Já “Afronte” e “Aqueles Dois” concorriam à financiamento por meio do Fundo Setorial do Audiovisual (FSA) e foram cortados da disputa após o pronunciamento do presidente. “Fico muito feliz com essa sessão de hoje aqui, pois precisamos insistir em exibir os nossos filmes, pois eles tratam da realidade de pessoas que são invisibilizadas e está na hora desta população periférica ocupar o centro, que é exatamente o que querem impedir. É preciso nominar as coisas, nós estamos sendo censurados e censura não é possível em um regime democrático!”, enfatizou Émerson Maranhão.
“Foi muito forte ter os cineastas que pensaram e produziram estes filmes que sofreram censura em 2019. É bastante simbólico discutir isso hoje a partir da Defensoria Pública, que é uma instituição tão importante para a democracia, quebrando esta censura, dando oportunidade da gente lutar contra isso. Eu espero que nesse resto de democracia que nos resta, espaços como esse possam continuar existindo”, afirma a juíza Emília Gondim.
A defensora Eva Rodrigues explica que quando o AI-5 foi implantado, a Defensoria ainda não existia, mas muito provavelmente seria uma das instituições atacadas: “Eu não vejo uma Defensoria que não essa, uma instituição que permita momentos como esse, eu estou muito feliz por termos proporcionado este momento de debate, a arte é política, é resistência, é transformação e compreendemos que um projeto como esse tem muito sentido neste momento que vivemos”.

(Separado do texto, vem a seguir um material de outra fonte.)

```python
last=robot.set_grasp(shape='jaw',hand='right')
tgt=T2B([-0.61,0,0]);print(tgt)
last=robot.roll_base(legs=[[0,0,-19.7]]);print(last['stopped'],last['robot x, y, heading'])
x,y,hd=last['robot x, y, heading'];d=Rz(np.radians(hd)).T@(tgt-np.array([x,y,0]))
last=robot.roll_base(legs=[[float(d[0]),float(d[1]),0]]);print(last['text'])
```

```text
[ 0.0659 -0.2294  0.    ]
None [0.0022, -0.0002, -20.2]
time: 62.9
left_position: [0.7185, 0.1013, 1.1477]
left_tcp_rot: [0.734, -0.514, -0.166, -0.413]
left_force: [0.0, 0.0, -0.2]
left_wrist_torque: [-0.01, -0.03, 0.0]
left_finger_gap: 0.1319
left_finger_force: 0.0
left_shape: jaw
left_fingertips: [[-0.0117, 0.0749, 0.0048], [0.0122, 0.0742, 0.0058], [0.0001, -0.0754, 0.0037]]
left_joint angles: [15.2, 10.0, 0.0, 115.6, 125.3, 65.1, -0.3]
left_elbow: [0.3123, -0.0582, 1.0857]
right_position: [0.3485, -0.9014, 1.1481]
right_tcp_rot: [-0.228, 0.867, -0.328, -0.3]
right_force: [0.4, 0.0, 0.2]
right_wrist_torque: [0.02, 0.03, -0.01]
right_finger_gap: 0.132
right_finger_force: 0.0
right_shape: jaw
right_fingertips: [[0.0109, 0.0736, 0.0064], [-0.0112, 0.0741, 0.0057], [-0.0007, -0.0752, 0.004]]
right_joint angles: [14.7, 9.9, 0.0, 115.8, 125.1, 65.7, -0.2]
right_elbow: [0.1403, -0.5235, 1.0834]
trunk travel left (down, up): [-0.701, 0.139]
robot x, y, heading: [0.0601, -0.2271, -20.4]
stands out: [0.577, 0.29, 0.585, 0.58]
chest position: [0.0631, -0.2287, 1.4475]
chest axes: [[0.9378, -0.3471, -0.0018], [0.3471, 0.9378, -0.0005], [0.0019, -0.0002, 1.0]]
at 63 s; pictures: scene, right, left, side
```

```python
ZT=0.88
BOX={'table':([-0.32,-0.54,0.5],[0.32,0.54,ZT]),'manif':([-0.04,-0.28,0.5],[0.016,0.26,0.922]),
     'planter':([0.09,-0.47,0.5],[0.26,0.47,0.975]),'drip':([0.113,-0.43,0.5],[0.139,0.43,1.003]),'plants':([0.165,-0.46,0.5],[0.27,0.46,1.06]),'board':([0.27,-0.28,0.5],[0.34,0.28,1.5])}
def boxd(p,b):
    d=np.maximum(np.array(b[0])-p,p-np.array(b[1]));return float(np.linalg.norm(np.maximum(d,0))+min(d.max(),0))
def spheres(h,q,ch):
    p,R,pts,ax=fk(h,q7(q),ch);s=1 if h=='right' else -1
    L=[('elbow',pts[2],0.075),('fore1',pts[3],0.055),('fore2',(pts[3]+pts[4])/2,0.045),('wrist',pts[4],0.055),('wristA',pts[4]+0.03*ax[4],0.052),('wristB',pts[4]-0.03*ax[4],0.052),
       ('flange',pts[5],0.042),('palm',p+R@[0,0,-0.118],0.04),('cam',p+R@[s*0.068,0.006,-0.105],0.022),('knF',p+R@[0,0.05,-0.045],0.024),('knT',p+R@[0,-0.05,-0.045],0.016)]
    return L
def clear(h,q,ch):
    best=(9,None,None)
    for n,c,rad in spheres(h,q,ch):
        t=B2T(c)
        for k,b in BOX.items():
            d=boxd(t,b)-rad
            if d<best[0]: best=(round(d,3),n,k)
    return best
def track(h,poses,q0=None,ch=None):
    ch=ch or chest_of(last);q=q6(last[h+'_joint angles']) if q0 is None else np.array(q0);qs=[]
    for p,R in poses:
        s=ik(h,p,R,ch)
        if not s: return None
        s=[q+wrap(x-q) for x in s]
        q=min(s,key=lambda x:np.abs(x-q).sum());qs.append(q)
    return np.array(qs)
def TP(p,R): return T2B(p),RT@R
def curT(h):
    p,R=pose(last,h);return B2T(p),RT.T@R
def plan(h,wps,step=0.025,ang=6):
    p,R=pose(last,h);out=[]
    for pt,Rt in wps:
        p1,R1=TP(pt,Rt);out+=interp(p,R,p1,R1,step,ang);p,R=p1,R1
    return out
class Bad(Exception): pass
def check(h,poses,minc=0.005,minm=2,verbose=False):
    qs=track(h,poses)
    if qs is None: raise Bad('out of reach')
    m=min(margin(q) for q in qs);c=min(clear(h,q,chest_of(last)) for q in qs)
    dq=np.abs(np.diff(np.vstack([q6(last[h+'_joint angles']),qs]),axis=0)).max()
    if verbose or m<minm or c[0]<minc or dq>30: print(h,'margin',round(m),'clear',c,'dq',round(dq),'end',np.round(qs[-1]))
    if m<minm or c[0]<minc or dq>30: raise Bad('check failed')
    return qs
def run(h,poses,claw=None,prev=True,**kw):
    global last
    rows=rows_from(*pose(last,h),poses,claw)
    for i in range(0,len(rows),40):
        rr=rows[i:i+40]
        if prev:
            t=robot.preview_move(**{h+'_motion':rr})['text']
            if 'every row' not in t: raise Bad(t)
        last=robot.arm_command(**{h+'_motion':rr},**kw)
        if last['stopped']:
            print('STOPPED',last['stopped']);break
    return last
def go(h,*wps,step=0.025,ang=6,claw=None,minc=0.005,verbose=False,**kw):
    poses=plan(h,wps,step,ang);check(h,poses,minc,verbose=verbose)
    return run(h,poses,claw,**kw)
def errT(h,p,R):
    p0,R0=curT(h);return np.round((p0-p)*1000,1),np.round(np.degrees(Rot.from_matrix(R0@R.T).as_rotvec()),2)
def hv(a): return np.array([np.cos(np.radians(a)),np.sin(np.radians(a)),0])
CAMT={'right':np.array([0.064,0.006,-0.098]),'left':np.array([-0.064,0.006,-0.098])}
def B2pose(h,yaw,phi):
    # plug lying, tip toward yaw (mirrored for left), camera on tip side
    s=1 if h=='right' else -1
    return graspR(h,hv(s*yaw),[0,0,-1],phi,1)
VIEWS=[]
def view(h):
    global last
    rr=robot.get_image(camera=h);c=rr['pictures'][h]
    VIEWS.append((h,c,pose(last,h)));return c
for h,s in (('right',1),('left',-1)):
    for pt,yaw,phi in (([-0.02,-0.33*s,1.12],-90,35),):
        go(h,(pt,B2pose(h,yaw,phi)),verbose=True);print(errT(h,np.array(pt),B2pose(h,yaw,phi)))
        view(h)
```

Vinícius Eliziário diz ainda que o momento foi importante, tanto para dar visibilidade à questão da censura, quanto para aproximar o público da DPE/BA do cinema brasileiro. “Para além da censura, é importante dar luz à essas obras, pelo que esses filmes falam, tratam e mobilizam. Adorei a sessão, principalmente pela formação de público que a instituição tem feito, com a presença de pessoas trans e pessoas em situação de rua, quem realmente precisa ver esses filmes”, comenta o cineasta.
O público presente também teve seu momento de intervir na discussão, foi o que fez Sellena Ramos, coordenadora da Casa Aurora, primeiro Centro de Cultura e Acolhimento da comunidade LGBTQ+ de Salvador. “Toda a narrativa que foi colocada aqui é uma denuncia de um projeto de morte, de uma necropolítica, que tenta higienizar, que tenta trazer tudo para o paradigma hegemônico de pensamento ‘heterocisnormativo’ e fazer com que a gente perca a visibilidade. Quanto mais a gente puder produzir narrativas que enfrentem, vai ser melhor, pois poderemos ‘desconfirmar’ essa censura, pois ela não vai existir enquanto estivermos atuando”, conclui.